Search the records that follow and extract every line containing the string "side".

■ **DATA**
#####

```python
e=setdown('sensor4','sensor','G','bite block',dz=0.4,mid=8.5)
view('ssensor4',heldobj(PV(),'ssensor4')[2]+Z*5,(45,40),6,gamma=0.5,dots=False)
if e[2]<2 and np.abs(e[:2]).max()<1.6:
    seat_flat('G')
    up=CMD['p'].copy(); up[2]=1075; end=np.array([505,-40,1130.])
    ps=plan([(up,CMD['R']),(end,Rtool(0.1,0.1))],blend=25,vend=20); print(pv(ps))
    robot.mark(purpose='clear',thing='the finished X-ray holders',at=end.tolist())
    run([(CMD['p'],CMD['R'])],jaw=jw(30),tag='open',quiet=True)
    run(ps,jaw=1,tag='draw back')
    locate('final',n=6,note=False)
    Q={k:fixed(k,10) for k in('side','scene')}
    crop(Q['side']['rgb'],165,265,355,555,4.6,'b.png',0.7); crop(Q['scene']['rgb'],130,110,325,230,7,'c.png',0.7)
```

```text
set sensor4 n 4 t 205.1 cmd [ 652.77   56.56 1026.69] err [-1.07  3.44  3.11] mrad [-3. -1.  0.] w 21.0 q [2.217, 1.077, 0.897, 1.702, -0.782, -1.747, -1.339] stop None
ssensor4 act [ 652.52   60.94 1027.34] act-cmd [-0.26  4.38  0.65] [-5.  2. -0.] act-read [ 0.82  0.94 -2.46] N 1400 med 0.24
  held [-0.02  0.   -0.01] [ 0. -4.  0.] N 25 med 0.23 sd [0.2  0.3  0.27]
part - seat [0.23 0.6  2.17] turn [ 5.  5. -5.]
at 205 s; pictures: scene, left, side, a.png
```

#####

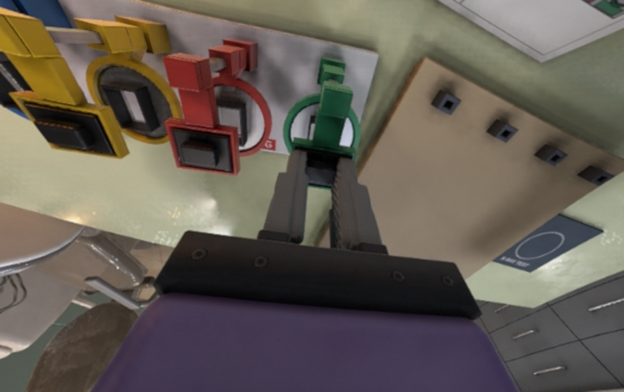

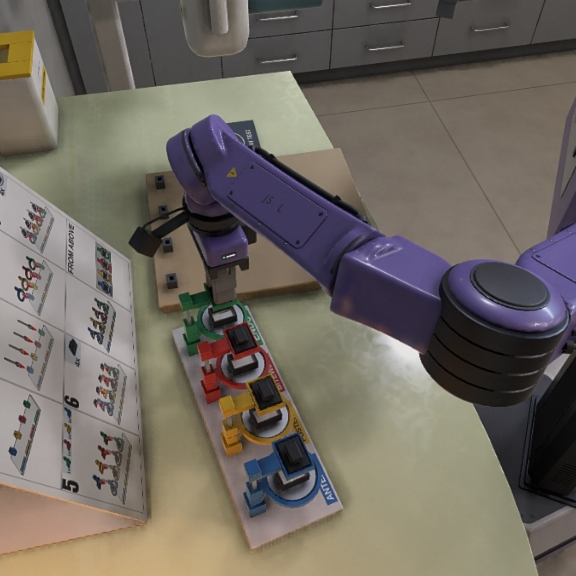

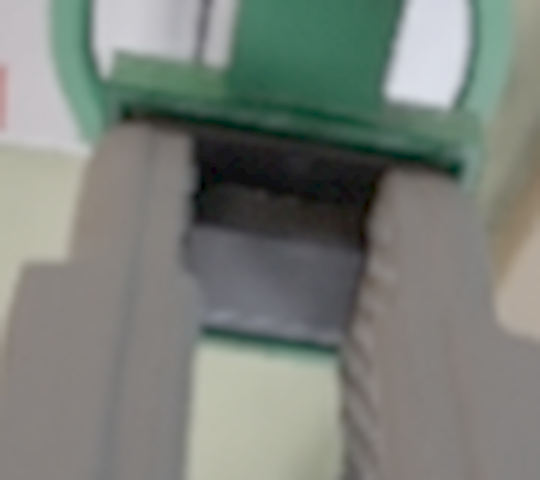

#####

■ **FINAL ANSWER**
    Q={k:fixed(k,10) for k in('side','scene')}
    crop(Q['side']['rgb'],165,265,355,555,4.6,'b.png',0.7); crop(Q['scene']['rgb'],130,110,325,230,7,'c.png',0.7)
at 205 s; pictures: scene, left, side, a.png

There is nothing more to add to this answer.